Of course, what Valeant was really doing was price gouging. In 2015, Charlie Munger called Valeant “deeply immoral”. Valeant was a hedge fund darling at the time, and Munger’s comments raised a lot of eyebrows. I remember a ton of investors who said Munger had lost it, and some hedge funders3 came out swinging pretty hard against Munger.

Within months of Munger’s comments, Valeant was in deep distress (which continues to this day!). Much like raisins mixed with turds are still turds, when a business is a turd no amount of accrettive acquisitions or clever financial engineering can save it. It’s still a turd and, true to form, Munger called a turd a turd…
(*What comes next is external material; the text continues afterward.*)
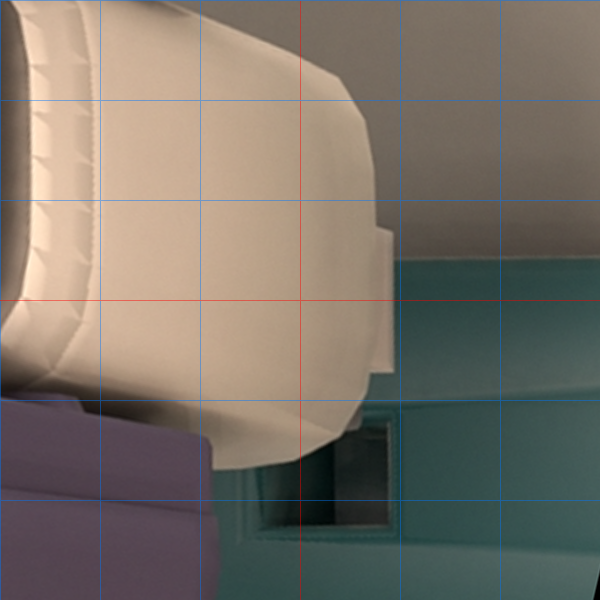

…Last night, RICK’s got hit with a pretty salacious indictment from the NY AG (the company denies all wrong doing). And it has me questioning my “no ethics in investing” rule…

…It’s the type of stock I very easily could see myself owning: an asset heavy business (RICK tends to own the real estate under their clubs) operating a sin business with a founder CEO who owned a ton of stock and was openly talking about running an “Outsiders” playbook / was planning to buyback tons of stock when it was cheap while also pursuing extremely accrettive (and low multiple) acquisitions?…

…There were/are a lot of issues at Rick’s that you had to get comfortable with to be long to the stock4; in general, the way you could get comfortable with the issues was something like “it’s a strip club business; the whole industry is shady so you kind of just need to accept that and realize ultimately the cash flow of the business + stock ownership of the CEO pushes this higher.” Given the upside here, I think there was a reasonable chance you could talk yourself into that if you were ignoring all ethics…. but, if you used an ethics based screen, then you wouldn’t have even been tempted by the cash flows / alignment issue. You would have seen the shadiness and instantly passed.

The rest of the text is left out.